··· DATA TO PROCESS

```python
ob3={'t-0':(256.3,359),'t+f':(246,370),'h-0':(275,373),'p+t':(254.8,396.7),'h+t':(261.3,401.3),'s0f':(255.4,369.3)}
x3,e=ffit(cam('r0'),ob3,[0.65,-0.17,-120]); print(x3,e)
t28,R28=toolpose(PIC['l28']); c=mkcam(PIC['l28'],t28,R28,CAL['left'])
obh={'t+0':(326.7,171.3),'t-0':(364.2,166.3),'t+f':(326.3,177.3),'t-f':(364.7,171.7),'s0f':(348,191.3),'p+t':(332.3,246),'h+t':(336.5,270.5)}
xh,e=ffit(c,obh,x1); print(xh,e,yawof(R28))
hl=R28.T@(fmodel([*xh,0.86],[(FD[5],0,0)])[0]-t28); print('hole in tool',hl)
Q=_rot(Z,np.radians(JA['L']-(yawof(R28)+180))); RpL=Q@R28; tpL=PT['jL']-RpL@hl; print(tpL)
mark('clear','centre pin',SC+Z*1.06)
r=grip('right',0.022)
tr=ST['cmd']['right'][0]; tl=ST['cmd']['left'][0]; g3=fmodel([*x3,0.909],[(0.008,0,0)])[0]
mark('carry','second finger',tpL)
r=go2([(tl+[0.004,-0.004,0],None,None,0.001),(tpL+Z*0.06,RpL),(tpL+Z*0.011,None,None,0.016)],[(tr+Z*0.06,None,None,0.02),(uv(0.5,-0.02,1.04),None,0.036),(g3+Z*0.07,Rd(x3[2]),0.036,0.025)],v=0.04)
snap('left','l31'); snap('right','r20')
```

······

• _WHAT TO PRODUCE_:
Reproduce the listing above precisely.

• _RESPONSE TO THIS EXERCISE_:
```python
ob3={'t-0':(256.3,359),'t+f':(246,370),'h-0':(275,373),'p+t':(254.8,396.7),'h+t':(261.3,401.3),'s0f':(255.4,369.3)}
x3,e=ffit(cam('r0'),ob3,[0.65,-0.17,-120]); print(x3,e)
t28,R28=toolpose(PIC['l28']); c=mkcam(PIC['l28'],t28,R28,CAL['left'])
obh={'t+0':(326.7,171.3),'t-0':(364.2,166.3),'t+f':(326.3,177.3),'t-f':(364.7,171.7),'s0f':(348,191.3),'p+t':(332.3,246),'h+t':(336.5,270.5)}
xh,e=ffit(c,obh,x1); print(xh,e,yawof(R28))
hl=R28.T@(fmodel([*xh,0.86],[(FD[5],0,0)])[0]-t28); print('hole in tool',hl)
Q=_rot(Z,np.radians(JA['L']-(yawof(R28)+180))); RpL=Q@R28; tpL=PT['jL']-RpL@hl; print(tpL)
mark('clear','centre pin',SC+Z*1.06)
r=grip('right',0.022)
tr=ST['cmd']['right'][0]; tl=ST['cmd']['left'][0]; g3=fmodel([*x3,0.909],[(0.008,0,0)])[0]
mark('carry','second finger',tpL)
r=go2([(tl+[0.004,-0.004,0],None,None,0.001),(tpL+Z*0.06,RpL),(tpL+Z*0.011,None,None,0.016)],[(tr+Z*0.06,None,None,0.02),(uv(0.5,-0.02,1.04),None,0.036),(g3+Z*0.07,Rd(x3[2]),0.036,0.025)],v=0.04)
snap('left','l31'); snap('right','r20')
```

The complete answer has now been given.